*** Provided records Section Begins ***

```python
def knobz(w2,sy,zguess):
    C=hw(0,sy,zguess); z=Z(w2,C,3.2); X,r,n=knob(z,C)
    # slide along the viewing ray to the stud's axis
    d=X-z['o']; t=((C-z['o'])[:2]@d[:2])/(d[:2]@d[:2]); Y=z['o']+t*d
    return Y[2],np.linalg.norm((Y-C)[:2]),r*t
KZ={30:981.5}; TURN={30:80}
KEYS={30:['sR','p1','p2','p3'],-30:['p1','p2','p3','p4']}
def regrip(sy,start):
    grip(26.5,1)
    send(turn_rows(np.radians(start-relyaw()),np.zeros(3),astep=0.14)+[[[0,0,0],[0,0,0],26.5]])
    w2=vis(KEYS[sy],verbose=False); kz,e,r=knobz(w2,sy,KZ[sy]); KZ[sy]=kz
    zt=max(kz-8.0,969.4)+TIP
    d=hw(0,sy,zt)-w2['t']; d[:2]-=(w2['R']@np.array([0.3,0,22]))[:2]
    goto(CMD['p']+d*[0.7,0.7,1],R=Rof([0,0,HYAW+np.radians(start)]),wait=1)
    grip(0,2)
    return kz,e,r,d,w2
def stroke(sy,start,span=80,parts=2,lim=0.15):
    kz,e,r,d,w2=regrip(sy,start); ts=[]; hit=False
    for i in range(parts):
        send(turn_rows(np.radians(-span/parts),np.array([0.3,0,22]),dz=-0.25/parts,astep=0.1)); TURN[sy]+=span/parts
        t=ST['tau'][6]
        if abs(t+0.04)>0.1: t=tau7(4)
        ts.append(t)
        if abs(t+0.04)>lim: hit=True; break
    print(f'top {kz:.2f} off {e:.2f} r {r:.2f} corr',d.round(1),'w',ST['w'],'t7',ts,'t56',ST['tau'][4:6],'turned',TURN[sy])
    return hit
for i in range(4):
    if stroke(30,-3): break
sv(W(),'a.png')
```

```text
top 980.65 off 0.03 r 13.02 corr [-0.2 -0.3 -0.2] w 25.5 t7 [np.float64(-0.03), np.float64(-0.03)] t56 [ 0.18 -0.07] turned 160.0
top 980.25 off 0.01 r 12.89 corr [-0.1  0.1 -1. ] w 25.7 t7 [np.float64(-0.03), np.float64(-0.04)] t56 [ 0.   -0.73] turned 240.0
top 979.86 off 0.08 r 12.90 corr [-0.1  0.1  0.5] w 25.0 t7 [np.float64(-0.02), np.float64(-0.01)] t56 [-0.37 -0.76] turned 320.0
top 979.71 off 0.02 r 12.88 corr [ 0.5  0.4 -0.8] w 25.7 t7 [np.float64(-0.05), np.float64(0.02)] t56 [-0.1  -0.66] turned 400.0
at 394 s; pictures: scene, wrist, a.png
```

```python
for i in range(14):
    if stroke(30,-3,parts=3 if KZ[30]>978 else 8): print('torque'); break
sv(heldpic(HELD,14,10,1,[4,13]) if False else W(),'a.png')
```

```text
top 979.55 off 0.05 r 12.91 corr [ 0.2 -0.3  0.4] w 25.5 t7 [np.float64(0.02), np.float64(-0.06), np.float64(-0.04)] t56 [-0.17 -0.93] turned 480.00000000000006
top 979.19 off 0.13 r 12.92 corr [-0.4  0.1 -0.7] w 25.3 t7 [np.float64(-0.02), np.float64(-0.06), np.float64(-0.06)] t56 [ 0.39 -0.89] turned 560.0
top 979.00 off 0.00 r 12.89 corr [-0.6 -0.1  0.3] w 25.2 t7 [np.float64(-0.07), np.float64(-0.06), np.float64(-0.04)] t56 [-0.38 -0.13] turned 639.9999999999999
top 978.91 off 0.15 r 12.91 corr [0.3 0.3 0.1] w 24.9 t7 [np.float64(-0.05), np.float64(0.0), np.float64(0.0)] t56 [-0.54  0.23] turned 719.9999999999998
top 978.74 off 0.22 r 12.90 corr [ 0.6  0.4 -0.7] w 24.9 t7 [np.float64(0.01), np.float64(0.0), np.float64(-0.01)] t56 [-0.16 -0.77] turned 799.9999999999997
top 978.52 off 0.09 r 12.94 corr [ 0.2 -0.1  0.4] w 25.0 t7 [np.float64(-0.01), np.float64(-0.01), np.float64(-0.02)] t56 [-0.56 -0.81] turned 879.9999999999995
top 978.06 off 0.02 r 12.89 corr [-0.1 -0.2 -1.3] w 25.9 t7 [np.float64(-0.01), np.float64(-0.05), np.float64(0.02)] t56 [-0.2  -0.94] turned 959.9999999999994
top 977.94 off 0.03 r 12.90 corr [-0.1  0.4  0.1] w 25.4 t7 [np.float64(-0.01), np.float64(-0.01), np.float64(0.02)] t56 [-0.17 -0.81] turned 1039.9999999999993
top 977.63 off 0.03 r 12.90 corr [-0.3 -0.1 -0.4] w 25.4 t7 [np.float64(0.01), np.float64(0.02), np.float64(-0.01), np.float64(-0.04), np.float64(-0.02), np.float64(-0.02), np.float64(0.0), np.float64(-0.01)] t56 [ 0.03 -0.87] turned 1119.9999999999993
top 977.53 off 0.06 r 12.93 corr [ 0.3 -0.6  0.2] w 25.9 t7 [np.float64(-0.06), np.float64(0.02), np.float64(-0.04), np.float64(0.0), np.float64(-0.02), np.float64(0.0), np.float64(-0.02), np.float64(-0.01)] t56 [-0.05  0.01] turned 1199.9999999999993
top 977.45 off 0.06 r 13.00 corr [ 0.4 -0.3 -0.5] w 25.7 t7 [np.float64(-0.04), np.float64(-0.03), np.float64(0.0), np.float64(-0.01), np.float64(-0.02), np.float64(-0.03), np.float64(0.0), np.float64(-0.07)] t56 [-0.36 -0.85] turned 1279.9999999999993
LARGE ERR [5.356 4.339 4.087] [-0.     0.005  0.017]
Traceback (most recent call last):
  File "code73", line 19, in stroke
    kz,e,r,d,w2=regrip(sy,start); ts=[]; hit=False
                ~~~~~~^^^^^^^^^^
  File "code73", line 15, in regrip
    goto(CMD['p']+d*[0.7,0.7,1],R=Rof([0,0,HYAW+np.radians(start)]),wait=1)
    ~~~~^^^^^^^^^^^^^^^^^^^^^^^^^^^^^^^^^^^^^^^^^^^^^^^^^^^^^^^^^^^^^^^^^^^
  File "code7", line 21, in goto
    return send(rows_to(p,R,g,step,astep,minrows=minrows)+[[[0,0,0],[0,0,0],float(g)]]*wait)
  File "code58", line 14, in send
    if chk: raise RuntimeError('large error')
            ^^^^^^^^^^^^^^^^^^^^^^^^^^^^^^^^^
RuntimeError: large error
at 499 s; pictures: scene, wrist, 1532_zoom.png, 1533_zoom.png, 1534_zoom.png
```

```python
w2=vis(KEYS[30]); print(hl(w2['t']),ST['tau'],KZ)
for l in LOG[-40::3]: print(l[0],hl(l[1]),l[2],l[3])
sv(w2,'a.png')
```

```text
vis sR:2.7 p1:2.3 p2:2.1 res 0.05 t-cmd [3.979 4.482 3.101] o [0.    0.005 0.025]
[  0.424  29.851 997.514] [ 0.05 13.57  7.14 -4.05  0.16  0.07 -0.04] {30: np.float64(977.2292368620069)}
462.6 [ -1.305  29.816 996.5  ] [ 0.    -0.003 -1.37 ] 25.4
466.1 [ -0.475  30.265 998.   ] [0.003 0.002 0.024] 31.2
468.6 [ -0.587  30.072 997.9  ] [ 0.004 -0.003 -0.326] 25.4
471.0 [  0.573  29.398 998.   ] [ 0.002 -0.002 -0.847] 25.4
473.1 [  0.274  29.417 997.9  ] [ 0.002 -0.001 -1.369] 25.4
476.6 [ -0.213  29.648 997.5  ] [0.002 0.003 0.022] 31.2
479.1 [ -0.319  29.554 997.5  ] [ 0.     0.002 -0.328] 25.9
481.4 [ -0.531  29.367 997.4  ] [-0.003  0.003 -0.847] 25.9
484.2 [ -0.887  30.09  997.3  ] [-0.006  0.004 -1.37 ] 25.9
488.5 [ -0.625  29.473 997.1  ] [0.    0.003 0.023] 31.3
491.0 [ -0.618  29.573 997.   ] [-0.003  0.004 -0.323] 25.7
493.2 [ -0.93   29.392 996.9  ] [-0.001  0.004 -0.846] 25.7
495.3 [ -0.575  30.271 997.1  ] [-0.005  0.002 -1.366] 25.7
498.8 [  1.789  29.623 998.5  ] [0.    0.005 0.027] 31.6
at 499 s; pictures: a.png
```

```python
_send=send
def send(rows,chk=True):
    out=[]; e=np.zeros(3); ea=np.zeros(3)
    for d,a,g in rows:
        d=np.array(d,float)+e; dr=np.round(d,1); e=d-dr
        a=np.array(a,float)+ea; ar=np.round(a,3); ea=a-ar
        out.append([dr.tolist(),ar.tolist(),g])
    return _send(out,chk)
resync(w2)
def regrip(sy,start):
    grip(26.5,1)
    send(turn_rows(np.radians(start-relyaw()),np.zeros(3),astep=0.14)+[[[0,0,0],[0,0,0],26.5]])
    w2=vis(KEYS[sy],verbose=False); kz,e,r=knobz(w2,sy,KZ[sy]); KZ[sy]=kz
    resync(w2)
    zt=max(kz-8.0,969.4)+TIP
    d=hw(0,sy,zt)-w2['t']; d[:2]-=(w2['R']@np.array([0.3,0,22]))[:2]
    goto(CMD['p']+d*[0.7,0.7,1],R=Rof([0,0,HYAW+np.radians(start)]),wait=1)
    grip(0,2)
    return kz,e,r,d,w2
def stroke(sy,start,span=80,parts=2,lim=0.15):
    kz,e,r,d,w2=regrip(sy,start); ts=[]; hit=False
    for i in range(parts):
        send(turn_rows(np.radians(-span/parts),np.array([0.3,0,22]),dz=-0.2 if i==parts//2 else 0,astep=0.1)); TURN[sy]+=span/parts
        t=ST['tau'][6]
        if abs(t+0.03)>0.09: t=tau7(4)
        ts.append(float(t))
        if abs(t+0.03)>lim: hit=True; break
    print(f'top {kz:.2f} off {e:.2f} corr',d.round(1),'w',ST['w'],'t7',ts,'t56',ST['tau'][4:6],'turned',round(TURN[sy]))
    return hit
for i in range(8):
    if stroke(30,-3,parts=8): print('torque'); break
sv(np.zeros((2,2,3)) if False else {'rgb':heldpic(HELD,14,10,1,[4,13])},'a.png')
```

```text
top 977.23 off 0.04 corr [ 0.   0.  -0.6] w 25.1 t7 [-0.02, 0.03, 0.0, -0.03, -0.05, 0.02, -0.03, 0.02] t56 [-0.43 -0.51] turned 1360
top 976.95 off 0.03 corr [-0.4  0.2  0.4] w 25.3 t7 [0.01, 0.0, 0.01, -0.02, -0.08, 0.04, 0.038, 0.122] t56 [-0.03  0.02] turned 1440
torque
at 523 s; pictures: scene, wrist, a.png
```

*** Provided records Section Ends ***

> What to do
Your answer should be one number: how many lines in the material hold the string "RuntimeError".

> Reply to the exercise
2